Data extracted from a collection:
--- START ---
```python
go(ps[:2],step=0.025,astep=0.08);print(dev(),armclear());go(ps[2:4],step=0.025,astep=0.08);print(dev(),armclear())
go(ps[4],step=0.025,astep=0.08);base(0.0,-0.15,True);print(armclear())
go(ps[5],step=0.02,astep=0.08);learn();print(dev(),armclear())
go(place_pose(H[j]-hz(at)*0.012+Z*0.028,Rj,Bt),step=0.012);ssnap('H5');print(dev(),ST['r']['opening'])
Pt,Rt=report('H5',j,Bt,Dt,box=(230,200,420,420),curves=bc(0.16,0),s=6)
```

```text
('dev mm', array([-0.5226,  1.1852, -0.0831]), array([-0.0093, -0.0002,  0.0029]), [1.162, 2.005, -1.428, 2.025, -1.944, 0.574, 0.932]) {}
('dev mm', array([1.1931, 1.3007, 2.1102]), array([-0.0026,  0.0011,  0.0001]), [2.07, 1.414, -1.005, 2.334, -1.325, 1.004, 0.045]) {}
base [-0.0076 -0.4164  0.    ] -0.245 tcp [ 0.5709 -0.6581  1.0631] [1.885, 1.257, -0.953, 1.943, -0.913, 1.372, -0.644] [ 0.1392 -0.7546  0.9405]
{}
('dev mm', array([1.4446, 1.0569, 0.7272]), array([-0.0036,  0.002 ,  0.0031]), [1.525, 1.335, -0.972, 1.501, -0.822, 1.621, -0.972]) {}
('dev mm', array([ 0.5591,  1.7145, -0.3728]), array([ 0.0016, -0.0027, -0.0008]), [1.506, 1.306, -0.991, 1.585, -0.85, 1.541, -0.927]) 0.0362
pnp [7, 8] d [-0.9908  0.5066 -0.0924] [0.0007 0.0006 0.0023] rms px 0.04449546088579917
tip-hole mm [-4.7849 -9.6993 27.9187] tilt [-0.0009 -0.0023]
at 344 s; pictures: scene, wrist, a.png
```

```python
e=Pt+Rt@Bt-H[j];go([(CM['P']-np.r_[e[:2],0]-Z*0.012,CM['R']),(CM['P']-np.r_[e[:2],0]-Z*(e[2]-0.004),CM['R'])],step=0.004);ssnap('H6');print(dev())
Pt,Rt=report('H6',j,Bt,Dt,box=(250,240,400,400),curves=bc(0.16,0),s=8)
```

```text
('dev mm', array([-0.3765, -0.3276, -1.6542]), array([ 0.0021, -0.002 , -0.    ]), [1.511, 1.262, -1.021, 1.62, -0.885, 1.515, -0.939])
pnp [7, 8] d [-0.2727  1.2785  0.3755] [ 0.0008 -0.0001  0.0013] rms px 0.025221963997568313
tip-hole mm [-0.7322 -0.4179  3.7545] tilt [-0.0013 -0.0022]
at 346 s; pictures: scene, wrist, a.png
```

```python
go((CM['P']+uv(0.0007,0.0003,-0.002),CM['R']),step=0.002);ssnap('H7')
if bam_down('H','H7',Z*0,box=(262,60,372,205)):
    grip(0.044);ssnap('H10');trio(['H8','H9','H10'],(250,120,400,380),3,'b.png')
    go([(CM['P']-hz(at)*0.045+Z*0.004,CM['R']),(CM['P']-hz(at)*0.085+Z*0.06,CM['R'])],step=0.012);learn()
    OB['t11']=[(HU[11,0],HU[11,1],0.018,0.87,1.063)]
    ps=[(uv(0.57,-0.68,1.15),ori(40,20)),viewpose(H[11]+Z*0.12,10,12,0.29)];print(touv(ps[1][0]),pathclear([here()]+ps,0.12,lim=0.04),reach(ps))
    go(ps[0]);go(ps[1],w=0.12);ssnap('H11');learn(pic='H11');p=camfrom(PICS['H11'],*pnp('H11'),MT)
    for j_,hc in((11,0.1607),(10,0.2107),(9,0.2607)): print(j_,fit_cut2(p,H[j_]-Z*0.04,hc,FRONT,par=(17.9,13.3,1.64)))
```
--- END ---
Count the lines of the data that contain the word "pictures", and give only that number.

2